Mimi....you're being awfully tough on me. "Running away"? Is that what you REALLY think I'm doing? Or...is it that I've tried every angle there is to chisel into her mind, and anytime I manage to get in, I see more of the exact same? ie - the brief conversation that OMW and myself had which I am now told resulted in big problems in their marriage. Just for fun, here is what I wrote just under one year ago:

Quote
October 29, 2004

I got home yesterday and WW was really, really distant. We sat down to dinner and she sat there with tears rolling down her cheeks. I asked if we could talk about it, and she wouldn't even respond.

Later, I walked in while she was talking to OM on the phone. She was crying and saying something like "Of all people, I thought you understood me...". She stopped talking when she saw me. I, again, asked if we could talk (silence).

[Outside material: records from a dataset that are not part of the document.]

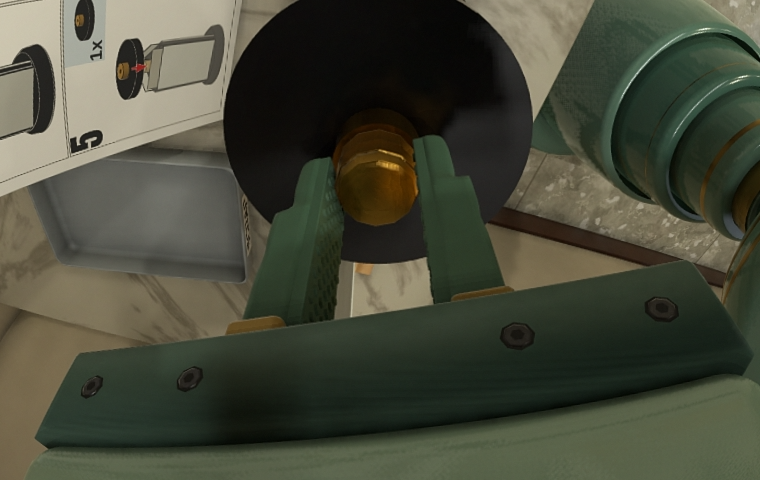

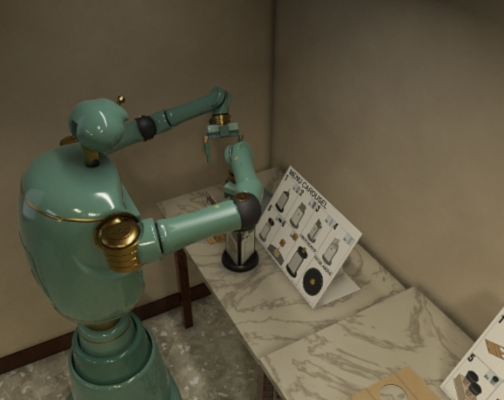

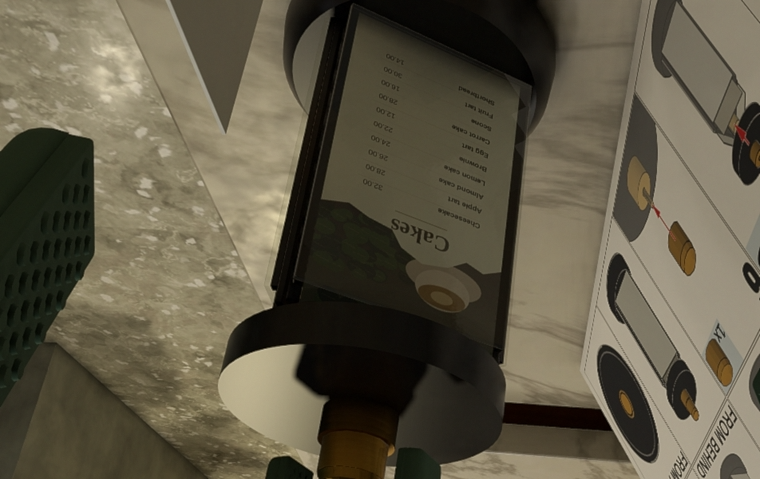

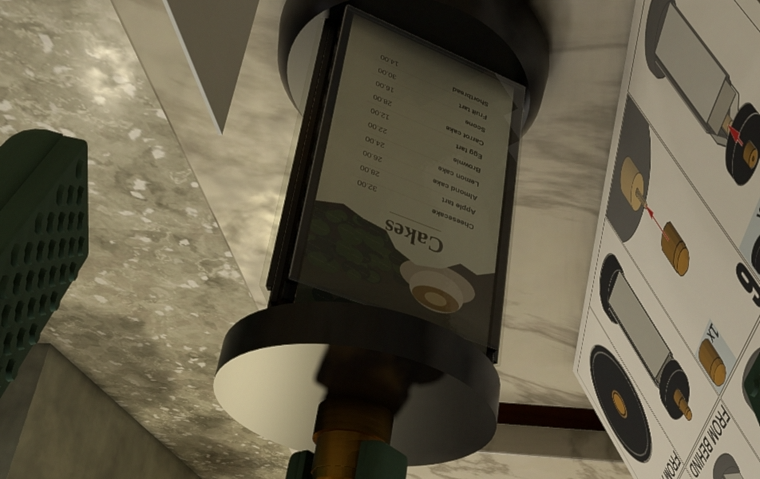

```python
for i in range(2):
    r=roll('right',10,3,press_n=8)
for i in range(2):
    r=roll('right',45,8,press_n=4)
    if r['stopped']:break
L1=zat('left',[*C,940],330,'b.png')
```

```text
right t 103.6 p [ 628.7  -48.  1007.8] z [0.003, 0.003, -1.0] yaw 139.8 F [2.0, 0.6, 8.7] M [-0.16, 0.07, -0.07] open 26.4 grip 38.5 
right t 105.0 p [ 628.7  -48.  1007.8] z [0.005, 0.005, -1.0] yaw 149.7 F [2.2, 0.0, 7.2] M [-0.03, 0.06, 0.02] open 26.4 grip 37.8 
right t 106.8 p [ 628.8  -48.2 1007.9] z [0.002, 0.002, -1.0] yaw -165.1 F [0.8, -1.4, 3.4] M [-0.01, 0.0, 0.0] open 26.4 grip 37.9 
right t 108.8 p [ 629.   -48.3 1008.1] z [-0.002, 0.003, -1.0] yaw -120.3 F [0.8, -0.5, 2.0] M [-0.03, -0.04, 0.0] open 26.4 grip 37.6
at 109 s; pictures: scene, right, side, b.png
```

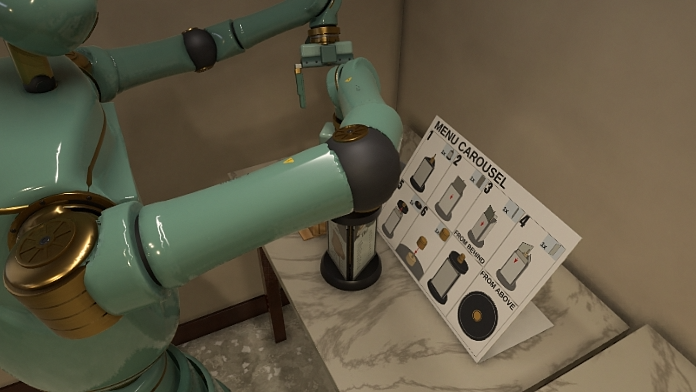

Before bed, we sat down and she told me that I had never met her needs, and that she had been miserable for 28 years. She doesn't feel love from me, OM loves her, etc. Tells me there are more things about our past that she can't tell me because she knows it would be too painful for me to bear. She isn't interested in working on the marriage or helping me learn to meet EN's (Emotional Needs) because "those things can't be learned, you just aren't the right person".

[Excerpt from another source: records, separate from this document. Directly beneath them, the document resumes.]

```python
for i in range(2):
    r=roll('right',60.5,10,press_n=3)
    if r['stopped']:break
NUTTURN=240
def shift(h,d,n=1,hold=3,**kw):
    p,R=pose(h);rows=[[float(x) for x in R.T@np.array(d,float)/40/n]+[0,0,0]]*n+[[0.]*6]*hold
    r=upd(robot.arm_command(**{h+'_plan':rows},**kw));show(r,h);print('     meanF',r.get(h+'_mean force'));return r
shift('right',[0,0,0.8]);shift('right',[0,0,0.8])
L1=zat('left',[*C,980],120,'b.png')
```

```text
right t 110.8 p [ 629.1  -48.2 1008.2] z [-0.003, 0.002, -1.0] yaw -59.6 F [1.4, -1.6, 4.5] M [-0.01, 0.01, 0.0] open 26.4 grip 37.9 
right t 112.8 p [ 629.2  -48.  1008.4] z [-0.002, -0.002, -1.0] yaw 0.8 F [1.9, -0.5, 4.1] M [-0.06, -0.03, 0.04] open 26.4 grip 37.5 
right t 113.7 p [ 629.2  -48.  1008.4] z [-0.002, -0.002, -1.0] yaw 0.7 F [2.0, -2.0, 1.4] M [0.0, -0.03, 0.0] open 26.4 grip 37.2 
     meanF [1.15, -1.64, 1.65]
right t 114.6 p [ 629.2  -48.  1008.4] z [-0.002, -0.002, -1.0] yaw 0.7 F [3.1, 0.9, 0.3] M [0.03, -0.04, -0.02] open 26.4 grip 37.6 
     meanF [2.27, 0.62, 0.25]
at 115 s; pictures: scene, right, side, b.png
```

She tells me she's crying because I have told OM and OMW that I don't think it is a good idea for them to move here. I'm causing her to lose her "friend", and he's the only one who knows how to meet her EN's.

Through all last night and this morning when I left for work WW is on the phone with OM. I told her that conversation with OM hurts me a lot, but I don't think she heard (or cared).

I'm really having a hard time seeing how I cannot be a doormat. Even though she knows how I hurt when she talks to OM, she talks to him non-stop.



Now, the point I'm trying to make isn't to rehash the past, but to ask what has changed in the past year? Is there now some epiphany that indicates a new revelation on her part? I don't think so, it's just the same old stuff repackaged and sent right back out.

There is no doubt she is panicking.

Last night after the neighborhood association meeting I went to the grocery store. When I got home (about 9:30) she was there, sitting on the front porch swing. So, I went up and talked to her a few minutes (I realized 2Long was right, I couldn't sing YDD). She had brought me some pie (sound familiar?) and wanted to talk. I told her I was tired, hadn't had dinner, and didn't want to have a long conversation.

She told me she had sat up all night before writing a resume and cover letter and preparing to look for a job. She asked some questions about my list of things I've asked for from the house, and she told me that she thinks we should settle things without going back to court.

I dunno, perhaps you're right, Mimi. (Don't you hate it when I argue with myself?). Maybe I am running away.

She asked last night why I wasn't willing to work on the marriage. I told her that I was really burned out on the whole thing and I have a peaceful life now. She told me that I seemed to be better at communicating now and she thought we could work it out. I asked her what would happen if she decided my communication skills weren't up to par? She said that there wouldn't be anyone else (remember last week....OM#3 waiting if I don't measure up?).

This conversation lasted maybe 10 minutes, then I asked her to leave (which she did).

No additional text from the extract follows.